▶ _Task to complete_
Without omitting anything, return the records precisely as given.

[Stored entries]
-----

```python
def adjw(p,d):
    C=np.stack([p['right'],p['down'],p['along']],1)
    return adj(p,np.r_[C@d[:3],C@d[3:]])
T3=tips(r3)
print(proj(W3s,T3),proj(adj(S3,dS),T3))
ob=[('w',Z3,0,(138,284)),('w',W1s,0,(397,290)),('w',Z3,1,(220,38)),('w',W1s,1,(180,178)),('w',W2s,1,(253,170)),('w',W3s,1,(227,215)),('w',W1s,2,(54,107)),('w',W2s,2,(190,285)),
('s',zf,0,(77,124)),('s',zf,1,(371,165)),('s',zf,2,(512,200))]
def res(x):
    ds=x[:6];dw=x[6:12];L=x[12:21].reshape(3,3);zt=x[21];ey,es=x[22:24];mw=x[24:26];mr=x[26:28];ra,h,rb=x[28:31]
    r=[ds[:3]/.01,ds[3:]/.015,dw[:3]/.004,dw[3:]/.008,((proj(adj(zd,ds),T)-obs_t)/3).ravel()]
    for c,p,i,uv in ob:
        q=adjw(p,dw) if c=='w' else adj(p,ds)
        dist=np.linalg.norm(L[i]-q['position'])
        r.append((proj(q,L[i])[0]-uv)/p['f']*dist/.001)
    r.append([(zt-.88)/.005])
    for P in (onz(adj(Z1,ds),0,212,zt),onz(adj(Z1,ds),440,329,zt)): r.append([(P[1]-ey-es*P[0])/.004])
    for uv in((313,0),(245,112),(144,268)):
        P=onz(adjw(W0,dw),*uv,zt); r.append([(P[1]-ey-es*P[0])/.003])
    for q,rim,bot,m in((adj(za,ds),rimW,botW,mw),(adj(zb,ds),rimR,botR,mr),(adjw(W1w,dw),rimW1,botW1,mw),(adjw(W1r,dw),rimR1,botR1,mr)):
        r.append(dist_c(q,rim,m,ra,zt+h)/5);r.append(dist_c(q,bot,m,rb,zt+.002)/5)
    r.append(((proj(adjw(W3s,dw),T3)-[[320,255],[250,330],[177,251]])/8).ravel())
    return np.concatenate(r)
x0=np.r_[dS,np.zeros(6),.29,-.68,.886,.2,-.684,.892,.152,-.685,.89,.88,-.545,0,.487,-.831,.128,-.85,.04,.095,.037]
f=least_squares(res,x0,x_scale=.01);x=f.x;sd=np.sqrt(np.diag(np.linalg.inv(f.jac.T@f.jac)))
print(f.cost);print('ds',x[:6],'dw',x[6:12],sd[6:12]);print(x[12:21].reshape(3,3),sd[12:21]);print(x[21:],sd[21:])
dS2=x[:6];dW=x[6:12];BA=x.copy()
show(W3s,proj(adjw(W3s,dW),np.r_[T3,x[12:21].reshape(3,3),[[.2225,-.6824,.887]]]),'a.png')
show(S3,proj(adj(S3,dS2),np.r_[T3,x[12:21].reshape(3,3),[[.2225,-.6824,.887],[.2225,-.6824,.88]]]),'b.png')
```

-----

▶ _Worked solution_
```python
def adjw(p,d):
    C=np.stack([p['right'],p['down'],p['along']],1)
    return adj(p,np.r_[C@d[:3],C@d[3:]])
T3=tips(r3)
print(proj(W3s,T3),proj(adj(S3,dS),T3))
ob=[('w',Z3,0,(138,284)),('w',W1s,0,(397,290)),('w',Z3,1,(220,38)),('w',W1s,1,(180,178)),('w',W2s,1,(253,170)),('w',W3s,1,(227,215)),('w',W1s,2,(54,107)),('w',W2s,2,(190,285)),
('s',zf,0,(77,124)),('s',zf,1,(371,165)),('s',zf,2,(512,200))]
def res(x):
    ds=x[:6];dw=x[6:12];L=x[12:21].reshape(3,3);zt=x[21];ey,es=x[22:24];mw=x[24:26];mr=x[26:28];ra,h,rb=x[28:31]
    r=[ds[:3]/.01,ds[3:]/.015,dw[:3]/.004,dw[3:]/.008,((proj(adj(zd,ds),T)-obs_t)/3).ravel()]
    for c,p,i,uv in ob:
        q=adjw(p,dw) if c=='w' else adj(p,ds)
        dist=np.linalg.norm(L[i]-q['position'])
        r.append((proj(q,L[i])[0]-uv)/p['f']*dist/.001)
    r.append([(zt-.88)/.005])
    for P in (onz(adj(Z1,ds),0,212,zt),onz(adj(Z1,ds),440,329,zt)): r.append([(P[1]-ey-es*P[0])/.004])
    for uv in((313,0),(245,112),(144,268)):
        P=onz(adjw(W0,dw),*uv,zt); r.append([(P[1]-ey-es*P[0])/.003])
    for q,rim,bot,m in((adj(za,ds),rimW,botW,mw),(adj(zb,ds),rimR,botR,mr),(adjw(W1w,dw),rimW1,botW1,mw),(adjw(W1r,dw),rimR1,botR1,mr)):
        r.append(dist_c(q,rim,m,ra,zt+h)/5);r.append(dist_c(q,bot,m,rb,zt+.002)/5)
    r.append(((proj(adjw(W3s,dw),T3)-[[320,255],[250,330],[177,251]])/8).ravel())
    return np.concatenate(r)
x0=np.r_[dS,np.zeros(6),.29,-.68,.886,.2,-.684,.892,.152,-.685,.89,.88,-.545,0,.487,-.831,.128,-.85,.04,.095,.037]
f=least_squares(res,x0,x_scale=.01);x=f.x;sd=np.sqrt(np.diag(np.linalg.inv(f.jac.T@f.jac)))
print(f.cost);print('ds',x[:6],'dw',x[6:12],sd[6:12]);print(x[12:21].reshape(3,3),sd[12:21]);print(x[21:],sd[21:])
dS2=x[:6];dW=x[6:12];BA=x.copy()
show(W3s,proj(adjw(W3s,dW),np.r_[T3,x[12:21].reshape(3,3),[[.2225,-.6824,.887]]]),'a.png')
show(S3,proj(adj(S3,dS2),np.r_[T3,x[12:21].reshape(3,3),[[.2225,-.6824,.887],[.2225,-.6824,.88]]]),'b.png')
```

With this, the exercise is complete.